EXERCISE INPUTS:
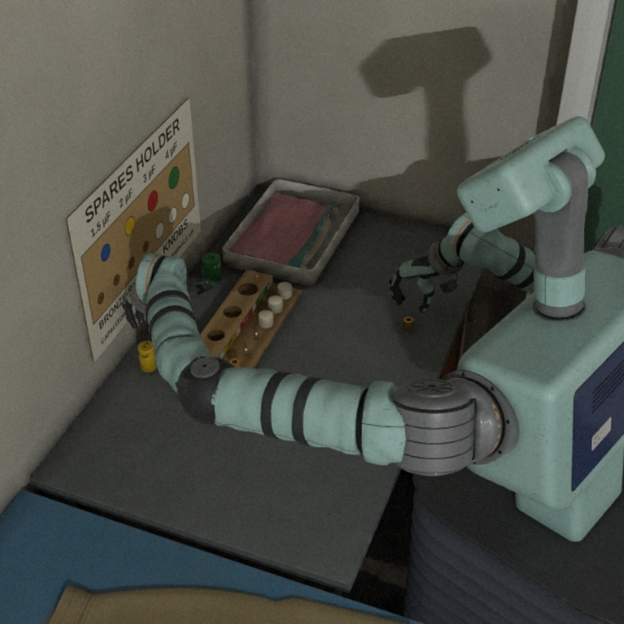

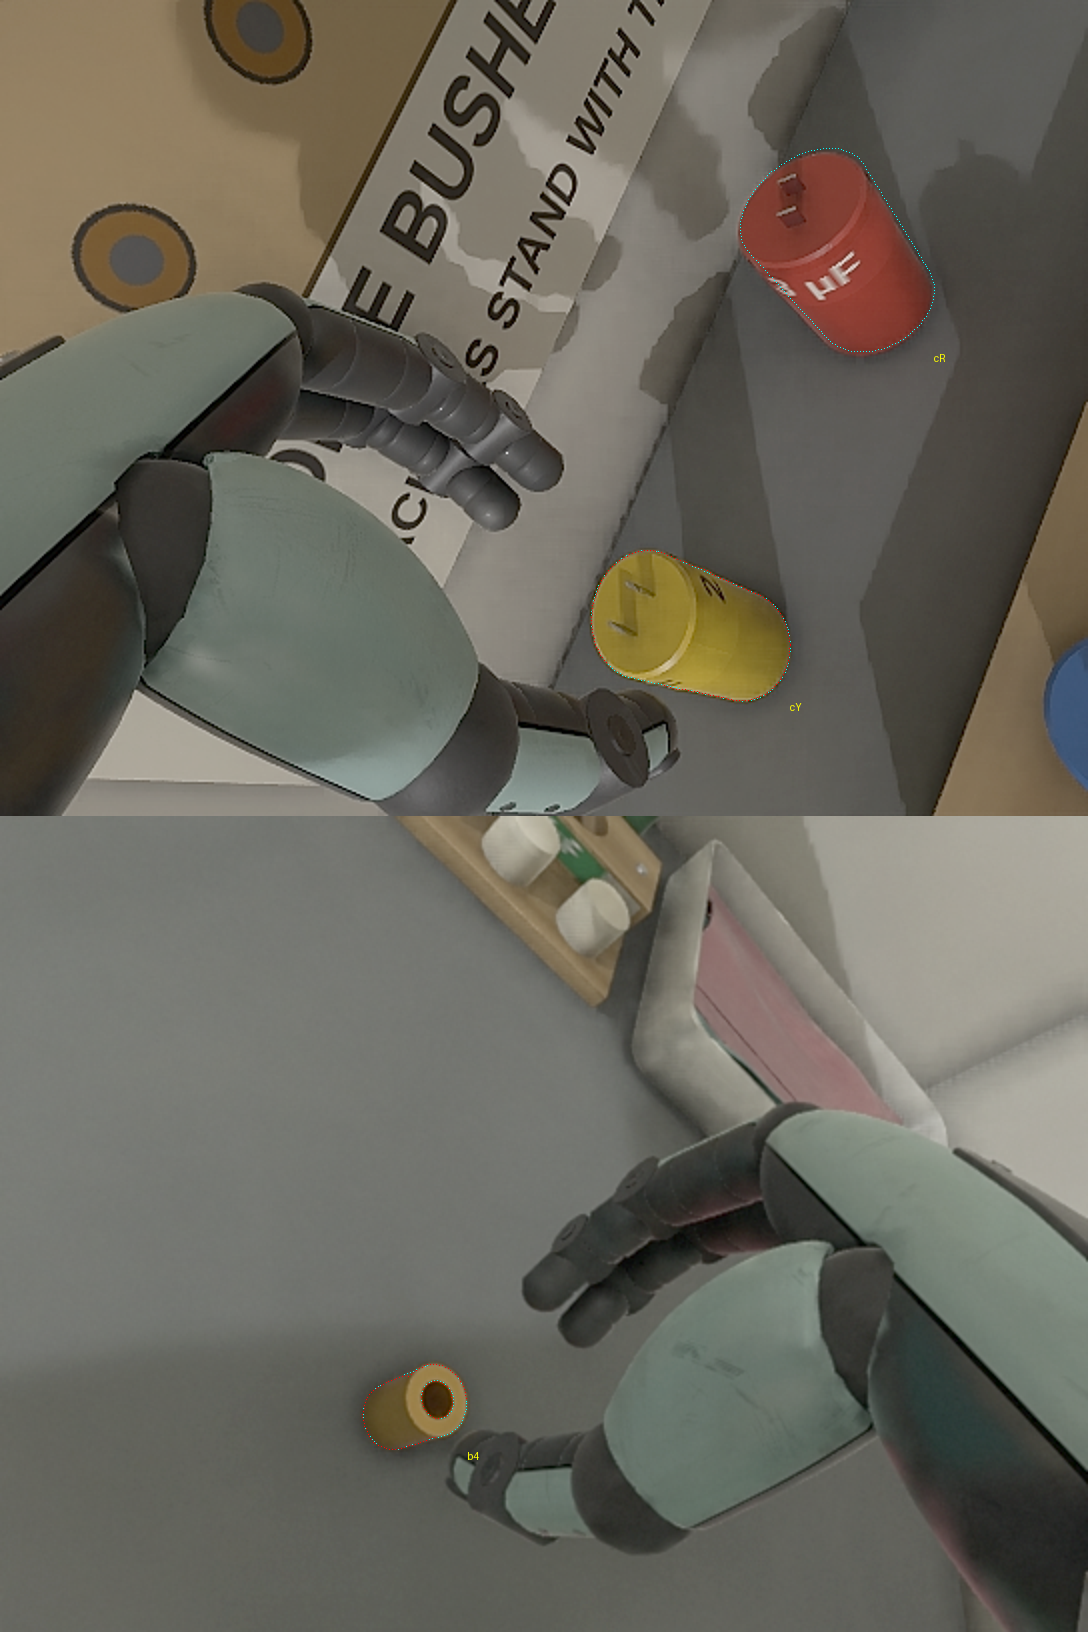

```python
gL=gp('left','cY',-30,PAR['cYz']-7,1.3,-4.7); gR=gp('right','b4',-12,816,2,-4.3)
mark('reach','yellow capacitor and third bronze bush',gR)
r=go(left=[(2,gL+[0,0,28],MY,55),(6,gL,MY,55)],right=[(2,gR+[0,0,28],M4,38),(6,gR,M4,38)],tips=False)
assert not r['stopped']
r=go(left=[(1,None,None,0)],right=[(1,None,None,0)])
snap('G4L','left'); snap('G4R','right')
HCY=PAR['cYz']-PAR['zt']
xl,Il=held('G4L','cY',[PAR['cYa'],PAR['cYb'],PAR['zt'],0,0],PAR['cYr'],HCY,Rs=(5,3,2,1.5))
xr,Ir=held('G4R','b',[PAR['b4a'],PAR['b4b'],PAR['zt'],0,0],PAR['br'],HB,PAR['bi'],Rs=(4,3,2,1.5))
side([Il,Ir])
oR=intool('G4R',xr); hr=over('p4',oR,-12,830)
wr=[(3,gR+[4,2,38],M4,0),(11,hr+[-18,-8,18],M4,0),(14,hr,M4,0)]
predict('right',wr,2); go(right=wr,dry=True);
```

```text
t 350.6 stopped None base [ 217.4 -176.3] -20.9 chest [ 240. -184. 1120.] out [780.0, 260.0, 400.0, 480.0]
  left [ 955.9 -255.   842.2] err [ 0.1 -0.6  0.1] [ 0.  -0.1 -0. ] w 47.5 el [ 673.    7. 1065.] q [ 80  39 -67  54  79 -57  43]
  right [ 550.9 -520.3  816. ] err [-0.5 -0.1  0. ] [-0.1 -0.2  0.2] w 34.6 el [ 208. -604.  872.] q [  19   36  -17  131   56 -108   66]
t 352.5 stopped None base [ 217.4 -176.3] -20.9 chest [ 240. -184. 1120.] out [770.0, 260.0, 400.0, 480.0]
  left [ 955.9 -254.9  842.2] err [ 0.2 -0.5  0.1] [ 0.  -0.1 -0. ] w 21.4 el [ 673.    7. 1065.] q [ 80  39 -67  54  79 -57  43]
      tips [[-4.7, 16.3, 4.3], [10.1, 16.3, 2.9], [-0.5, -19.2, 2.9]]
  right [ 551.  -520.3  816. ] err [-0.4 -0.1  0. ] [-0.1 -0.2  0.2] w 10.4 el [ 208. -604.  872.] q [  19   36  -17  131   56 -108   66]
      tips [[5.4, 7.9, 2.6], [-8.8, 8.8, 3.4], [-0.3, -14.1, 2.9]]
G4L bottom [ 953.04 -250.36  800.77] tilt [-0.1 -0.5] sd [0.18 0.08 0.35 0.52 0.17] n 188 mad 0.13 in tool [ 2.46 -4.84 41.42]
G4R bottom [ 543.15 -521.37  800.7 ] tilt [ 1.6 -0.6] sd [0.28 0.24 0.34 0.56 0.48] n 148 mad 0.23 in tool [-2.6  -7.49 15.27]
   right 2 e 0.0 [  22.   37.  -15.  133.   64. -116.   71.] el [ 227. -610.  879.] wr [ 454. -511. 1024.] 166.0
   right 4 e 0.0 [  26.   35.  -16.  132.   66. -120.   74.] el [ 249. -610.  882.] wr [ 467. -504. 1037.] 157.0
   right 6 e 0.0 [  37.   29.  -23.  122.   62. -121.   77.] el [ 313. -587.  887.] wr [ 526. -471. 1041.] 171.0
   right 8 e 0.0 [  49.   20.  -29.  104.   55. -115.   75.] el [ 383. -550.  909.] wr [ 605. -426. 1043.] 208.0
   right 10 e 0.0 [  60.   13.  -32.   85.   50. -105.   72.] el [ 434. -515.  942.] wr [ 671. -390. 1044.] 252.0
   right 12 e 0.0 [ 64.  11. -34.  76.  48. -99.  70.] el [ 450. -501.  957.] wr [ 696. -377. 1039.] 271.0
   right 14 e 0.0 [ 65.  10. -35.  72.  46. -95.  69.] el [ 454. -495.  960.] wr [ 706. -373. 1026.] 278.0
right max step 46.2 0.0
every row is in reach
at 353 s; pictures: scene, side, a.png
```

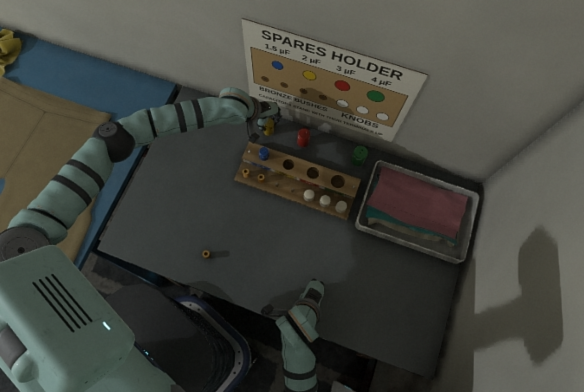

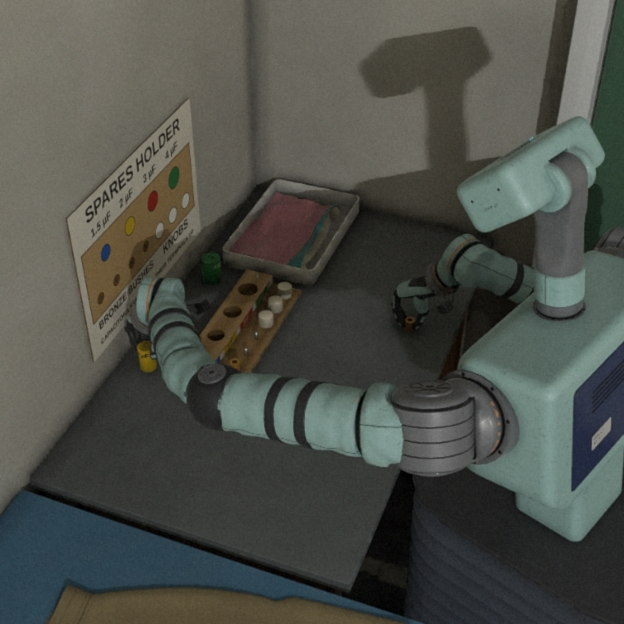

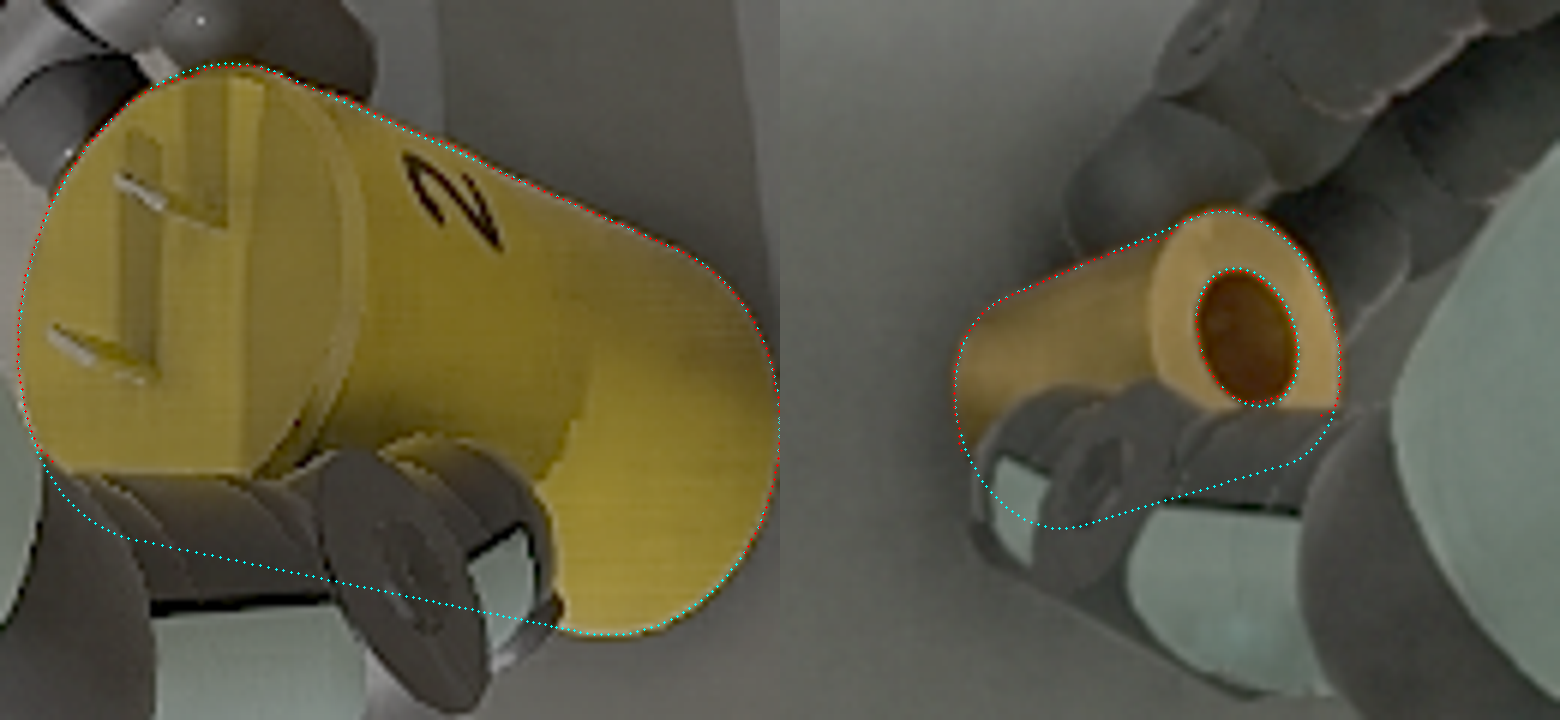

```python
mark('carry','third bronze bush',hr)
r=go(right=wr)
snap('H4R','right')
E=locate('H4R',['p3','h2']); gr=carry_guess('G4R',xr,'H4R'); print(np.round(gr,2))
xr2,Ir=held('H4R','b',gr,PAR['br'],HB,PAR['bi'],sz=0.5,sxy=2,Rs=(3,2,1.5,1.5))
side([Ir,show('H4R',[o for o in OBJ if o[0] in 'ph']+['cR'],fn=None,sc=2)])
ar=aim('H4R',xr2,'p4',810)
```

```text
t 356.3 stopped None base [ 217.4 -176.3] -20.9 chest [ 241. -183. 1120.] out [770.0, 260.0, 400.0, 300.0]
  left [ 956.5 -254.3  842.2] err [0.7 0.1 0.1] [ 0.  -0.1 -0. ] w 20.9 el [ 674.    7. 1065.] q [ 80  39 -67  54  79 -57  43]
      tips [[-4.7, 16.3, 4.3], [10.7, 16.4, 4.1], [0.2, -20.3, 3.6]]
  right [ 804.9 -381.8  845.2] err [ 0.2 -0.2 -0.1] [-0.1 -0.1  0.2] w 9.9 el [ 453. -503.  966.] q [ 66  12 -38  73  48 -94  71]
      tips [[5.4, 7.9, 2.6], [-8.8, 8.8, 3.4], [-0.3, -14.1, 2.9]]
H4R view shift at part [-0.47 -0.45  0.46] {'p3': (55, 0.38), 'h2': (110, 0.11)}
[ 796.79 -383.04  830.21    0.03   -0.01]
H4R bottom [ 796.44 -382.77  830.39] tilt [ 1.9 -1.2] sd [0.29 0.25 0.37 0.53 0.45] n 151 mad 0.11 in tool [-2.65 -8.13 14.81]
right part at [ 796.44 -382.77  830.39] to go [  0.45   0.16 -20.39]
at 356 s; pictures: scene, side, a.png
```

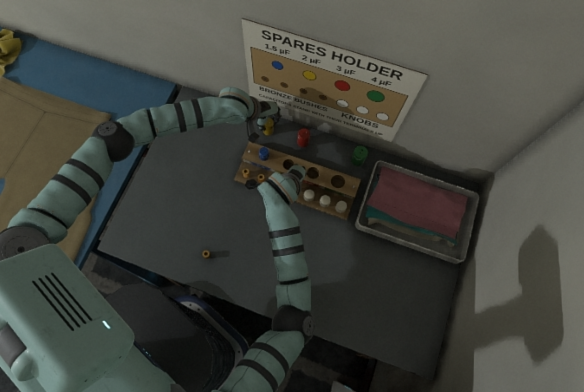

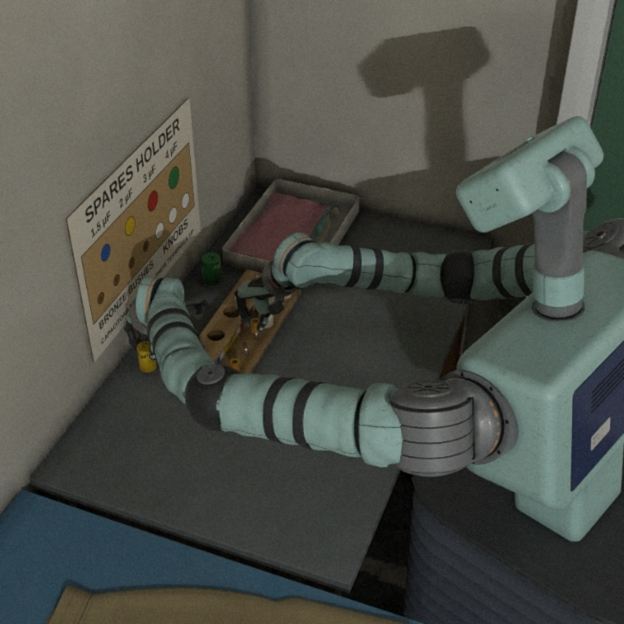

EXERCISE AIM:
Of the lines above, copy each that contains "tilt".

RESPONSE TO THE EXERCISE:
G4L bottom [ 953.04 -250.36  800.77] tilt [-0.1 -0.5] sd [0.18 0.08 0.35 0.52 0.17] n 188 mad 0.13 in tool [ 2.46 -4.84 41.42]
G4R bottom [ 543.15 -521.37  800.7 ] tilt [ 1.6 -0.6] sd [0.28 0.24 0.34 0.56 0.48] n 148 mad 0.23 in tool [-2.6  -7.49 15.27]
H4R bottom [ 796.44 -382.77  830.39] tilt [ 1.9 -1.2] sd [0.29 0.25 0.37 0.53 0.45] n 151 mad 0.11 in tool [-2.65 -8.13 14.81]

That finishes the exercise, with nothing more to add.